LE QUOTIDIEN : Quelles politiques dominent en Europe en matière de régulation à l’installation des médecins ?
Patrick Pihelgas : Nos travaux, qui portent beaucoup sur les pays d’Europe centrale et de l’Est, distinguent deux approches. D’un côté, les stratégies coercitives, comme les obligations de service public en Croatie, Lettonie et Slovénie où, après leur spécialisation, les médecins doivent travailler jusqu’à six ans dans le secteur public sous peine d'amendes conséquentes. De l’autre, des pratiques plus souples, telles qu’en Lituanie, où la formation post-universitaire inclut une part croissante de l’activité (15 à 35 %) en établissements non universitaires, tout en laissant aux médecins le choix de leur lieu de stage, renforçant ainsi l’attractivité des zones rurales.
Des pays comme l'Espagne, le Portugal, l'Estonie et le Royaume-Uni utilisent des incitations positives : salaires attractifs, flexibilité horaire et perspectives de carrière. L’Allemagne adopte une approche intermédiaire, avec une interdiction d’installation dans les zones surdotées mais une certaine liberté dans les autres secteurs. Des initiatives locales intéressantes émergent : en Rhénanie-du-Nord-Westphalie, 10 % des étudiants en médecine s’engagent ainsi pour dix ans en zone rurale, sous peine d’une amende de 250 000 euros. Relevons aussi le cas notable de la Grèce, qui présente une approche mixte avec sa foundation year : six mois en hôpital régional puis six mois en service rural obligatoire, assortis d’un carnet de stage officiel et d’une rémunération mensuelle de 1 160 euros.
Quel regard portez-vous sur ces régulations ?
Cela dépend de leur caractère coercitif ou non, et aussi du stade auquel elles interviennent : à l’entrée des études, durant la spécialisation ou après l’obtention du diplôme de médecin. Nous notons que les deux premiers stades sont assez puissants en termes d’efficacité. Reste que les résultats varient fortement selon les pays. En Espagne, les incitations volontaires se montrent très efficaces. À l’inverse, les systèmes restrictifs « purs » à l'Est entraînent l’insatisfaction. L’Europe en témoigne, la coercition seule fait fuir. Notre constat principal est donc le suivant : les approches respectant l’autonomie professionnelle avec des conditions attractives offrent les résultats les plus durables.

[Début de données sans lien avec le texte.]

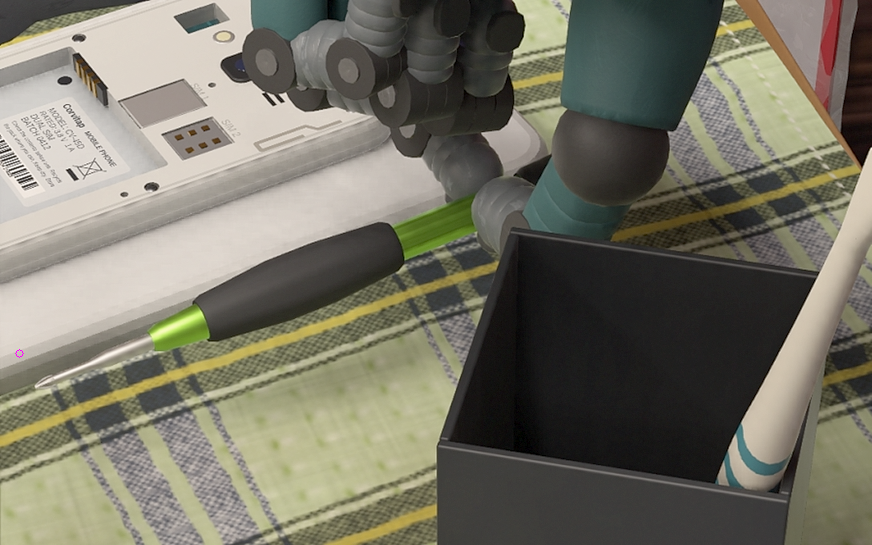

Quels enseignements en tirer pour la France, qui avance sur la voie de la régulation ?
Le déploiement d’une politique de régulation nécessite une planification à long terme adaptée aux besoins territoriaux. Ainsi, nous avons constaté que les meilleures mesures, comme l’exposition précoce aux zones rurales, mettent du temps à faire effet. Deuxièmement, il faut des incitations financières substantielles. Ensuite, relevons la haute importance du soutien professionnel : exercice coordonné, équipes pluridisciplinaires, etc.
Pour finir, en cas de régulation contraignante, il est important d’opter pour une approche progressive et concertée avec les organisations professionnelles. C’est ce qu’ont fait l’Allemagne et la Lituanie.